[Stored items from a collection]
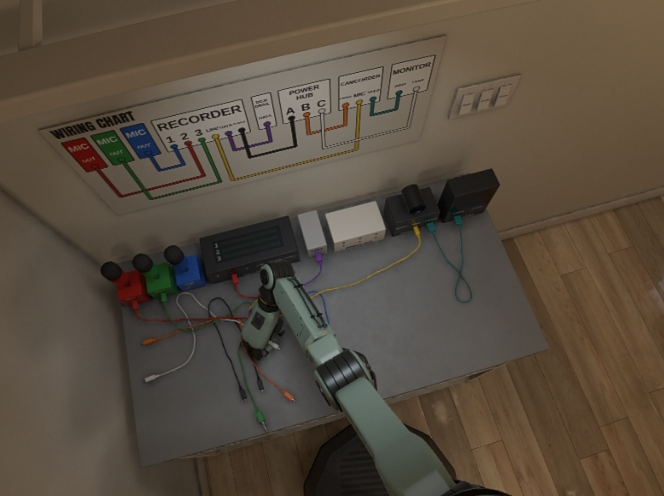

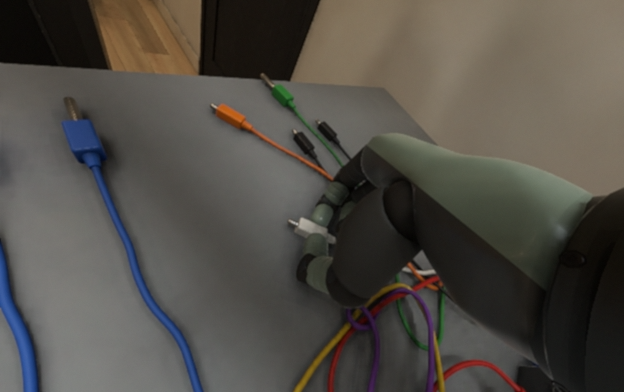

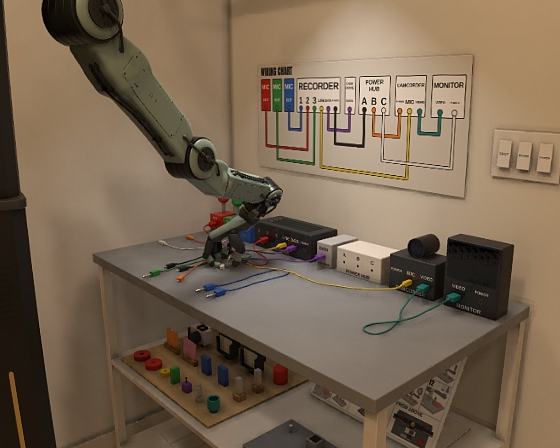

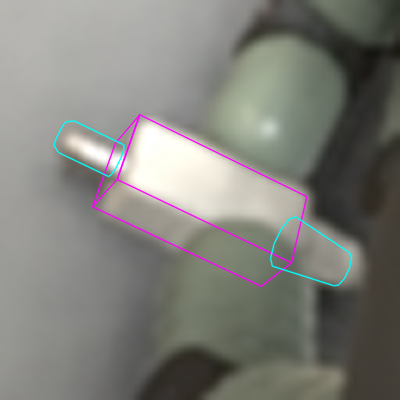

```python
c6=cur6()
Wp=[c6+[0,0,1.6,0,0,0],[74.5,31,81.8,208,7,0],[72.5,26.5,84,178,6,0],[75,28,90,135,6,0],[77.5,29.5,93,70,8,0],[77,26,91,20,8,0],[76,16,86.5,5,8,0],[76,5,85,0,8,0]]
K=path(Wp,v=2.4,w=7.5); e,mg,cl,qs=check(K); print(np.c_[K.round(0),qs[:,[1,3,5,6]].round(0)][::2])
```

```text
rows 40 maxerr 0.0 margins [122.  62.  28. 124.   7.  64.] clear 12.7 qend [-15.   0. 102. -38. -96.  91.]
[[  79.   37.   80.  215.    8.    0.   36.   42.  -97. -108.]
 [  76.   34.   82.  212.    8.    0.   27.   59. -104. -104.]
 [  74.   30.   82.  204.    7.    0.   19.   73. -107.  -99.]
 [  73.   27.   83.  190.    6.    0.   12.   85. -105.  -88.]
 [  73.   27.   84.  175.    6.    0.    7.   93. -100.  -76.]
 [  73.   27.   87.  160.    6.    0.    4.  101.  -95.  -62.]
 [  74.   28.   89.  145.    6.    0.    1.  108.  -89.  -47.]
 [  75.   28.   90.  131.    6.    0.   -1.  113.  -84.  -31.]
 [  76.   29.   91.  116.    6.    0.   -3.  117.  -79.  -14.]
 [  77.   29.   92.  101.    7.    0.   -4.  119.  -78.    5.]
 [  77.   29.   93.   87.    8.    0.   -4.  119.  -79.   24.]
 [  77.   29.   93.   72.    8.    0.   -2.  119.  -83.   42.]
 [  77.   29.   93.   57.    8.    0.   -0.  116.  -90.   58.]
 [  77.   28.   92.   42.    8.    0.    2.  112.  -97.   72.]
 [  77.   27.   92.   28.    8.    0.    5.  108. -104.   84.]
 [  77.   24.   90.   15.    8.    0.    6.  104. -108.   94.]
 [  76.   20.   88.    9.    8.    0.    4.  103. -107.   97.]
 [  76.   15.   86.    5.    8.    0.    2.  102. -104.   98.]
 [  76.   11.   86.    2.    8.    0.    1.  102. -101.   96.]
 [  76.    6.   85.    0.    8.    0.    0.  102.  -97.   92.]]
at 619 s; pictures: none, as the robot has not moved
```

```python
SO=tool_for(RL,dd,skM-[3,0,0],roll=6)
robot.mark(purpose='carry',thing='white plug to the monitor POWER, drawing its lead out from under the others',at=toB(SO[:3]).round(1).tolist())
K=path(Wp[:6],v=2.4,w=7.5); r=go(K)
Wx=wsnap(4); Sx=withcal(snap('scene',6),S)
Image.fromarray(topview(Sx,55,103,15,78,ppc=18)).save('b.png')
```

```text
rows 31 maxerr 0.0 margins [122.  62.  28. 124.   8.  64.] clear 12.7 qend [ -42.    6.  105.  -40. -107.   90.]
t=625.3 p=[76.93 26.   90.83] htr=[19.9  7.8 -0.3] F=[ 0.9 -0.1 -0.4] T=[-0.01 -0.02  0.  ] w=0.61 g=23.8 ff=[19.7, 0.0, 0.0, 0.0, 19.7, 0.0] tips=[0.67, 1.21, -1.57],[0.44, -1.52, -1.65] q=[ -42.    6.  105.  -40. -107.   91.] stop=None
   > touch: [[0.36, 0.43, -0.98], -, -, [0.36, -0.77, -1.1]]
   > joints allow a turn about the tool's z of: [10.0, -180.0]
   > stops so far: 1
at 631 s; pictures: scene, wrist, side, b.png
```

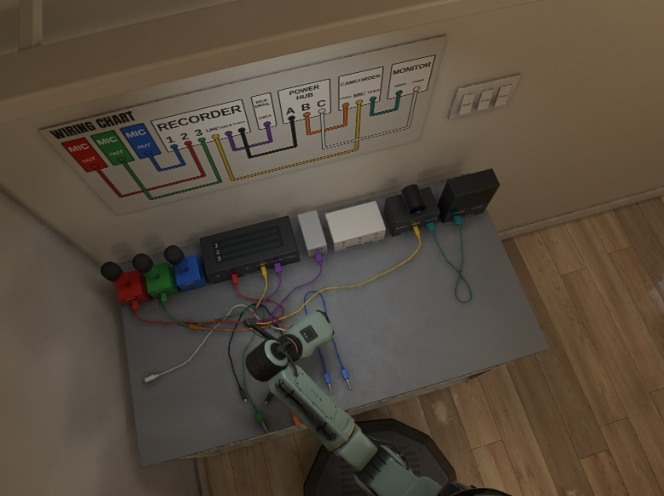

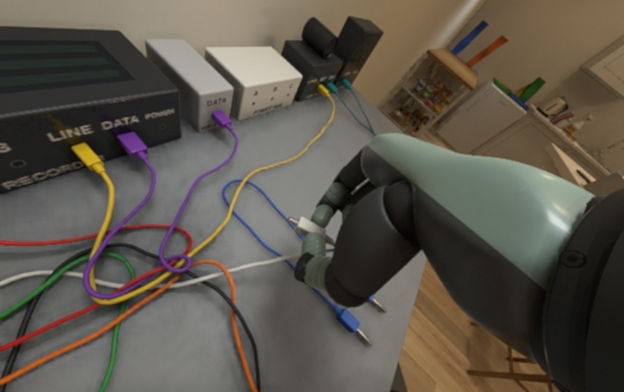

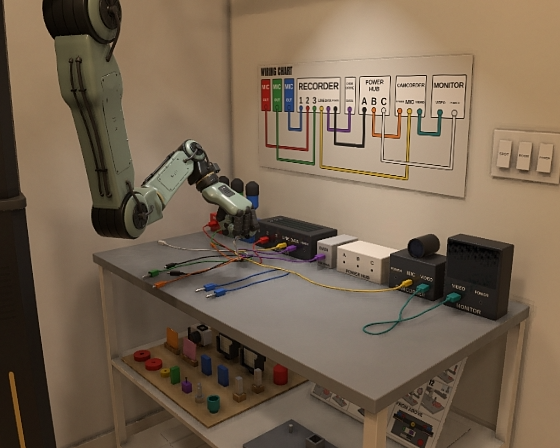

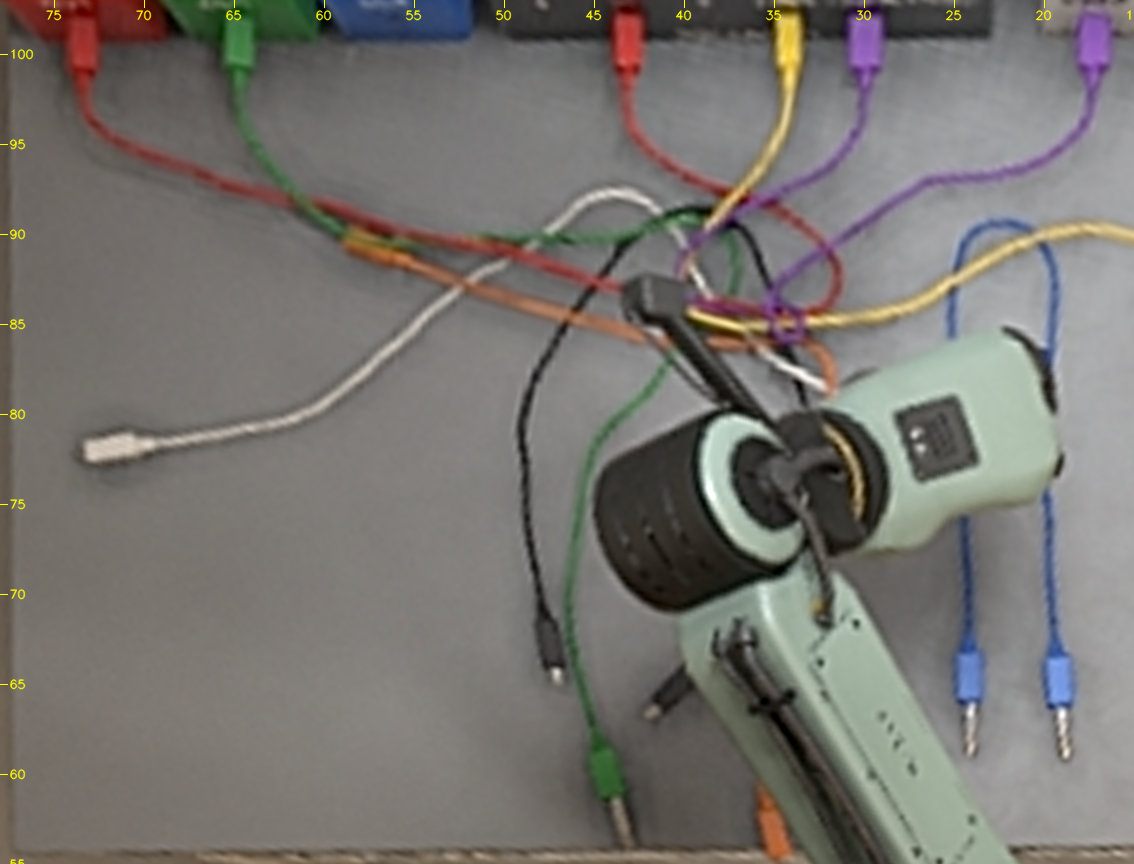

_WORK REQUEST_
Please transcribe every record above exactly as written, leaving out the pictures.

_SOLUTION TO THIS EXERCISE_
```python
c6=cur6()
Wp=[c6+[0,0,1.6,0,0,0],[74.5,31,81.8,208,7,0],[72.5,26.5,84,178,6,0],[75,28,90,135,6,0],[77.5,29.5,93,70,8,0],[77,26,91,20,8,0],[76,16,86.5,5,8,0],[76,5,85,0,8,0]]
K=path(Wp,v=2.4,w=7.5); e,mg,cl,qs=check(K); print(np.c_[K.round(0),qs[:,[1,3,5,6]].round(0)][::2])
```

```text
rows 40 maxerr 0.0 margins [122.  62.  28. 124.   7.  64.] clear 12.7 qend [-15.   0. 102. -38. -96.  91.]
[[  79.   37.   80.  215.    8.    0.   36.   42.  -97. -108.]
 [  76.   34.   82.  212.    8.    0.   27.   59. -104. -104.]
 [  74.   30.   82.  204.    7.    0.   19.   73. -107.  -99.]
 [  73.   27.   83.  190.    6.    0.   12.   85. -105.  -88.]
 [  73.   27.   84.  175.    6.    0.    7.   93. -100.  -76.]
 [  73.   27.   87.  160.    6.    0.    4.  101.  -95.  -62.]
 [  74.   28.   89.  145.    6.    0.    1.  108.  -89.  -47.]
 [  75.   28.   90.  131.    6.    0.   -1.  113.  -84.  -31.]
 [  76.   29.   91.  116.    6.    0.   -3.  117.  -79.  -14.]
 [  77.   29.   92.  101.    7.    0.   -4.  119.  -78.    5.]
 [  77.   29.   93.   87.    8.    0.   -4.  119.  -79.   24.]
 [  77.   29.   93.   72.    8.    0.   -2.  119.  -83.   42.]
 [  77.   29.   93.   57.    8.    0.   -0.  116.  -90.   58.]
 [  77.   28.   92.   42.    8.    0.    2.  112.  -97.   72.]
 [  77.   27.   92.   28.    8.    0.    5.  108. -104.   84.]
 [  77.   24.   90.   15.    8.    0.    6.  104. -108.   94.]
 [  76.   20.   88.    9.    8.    0.    4.  103. -107.   97.]
 [  76.   15.   86.    5.    8.    0.    2.  102. -104.   98.]
 [  76.   11.   86.    2.    8.    0.    1.  102. -101.   96.]
 [  76.    6.   85.    0.    8.    0.    0.  102.  -97.   92.]]
at 619 s; pictures: none, as the robot has not moved
```

```python
SO=tool_for(RL,dd,skM-[3,0,0],roll=6)
robot.mark(purpose='carry',thing='white plug to the monitor POWER, drawing its lead out from under the others',at=toB(SO[:3]).round(1).tolist())
K=path(Wp[:6],v=2.4,w=7.5); r=go(K)
Wx=wsnap(4); Sx=withcal(snap('scene',6),S)
Image.fromarray(topview(Sx,55,103,15,78,ppc=18)).save('b.png')
```

```text
rows 31 maxerr 0.0 margins [122.  62.  28. 124.   8.  64.] clear 12.7 qend [ -42.    6.  105.  -40. -107.   90.]
t=625.3 p=[76.93 26.   90.83] htr=[19.9  7.8 -0.3] F=[ 0.9 -0.1 -0.4] T=[-0.01 -0.02  0.  ] w=0.61 g=23.8 ff=[19.7, 0.0, 0.0, 0.0, 19.7, 0.0] tips=[0.67, 1.21, -1.57],[0.44, -1.52, -1.65] q=[ -42.    6.  105.  -40. -107.   91.] stop=None
   > touch: [[0.36, 0.43, -0.98], -, -, [0.36, -0.77, -1.1]]
   > joints allow a turn about the tool's z of: [10.0, -180.0]
   > stops so far: 1
at 631 s; pictures: scene, wrist, side, b.png
```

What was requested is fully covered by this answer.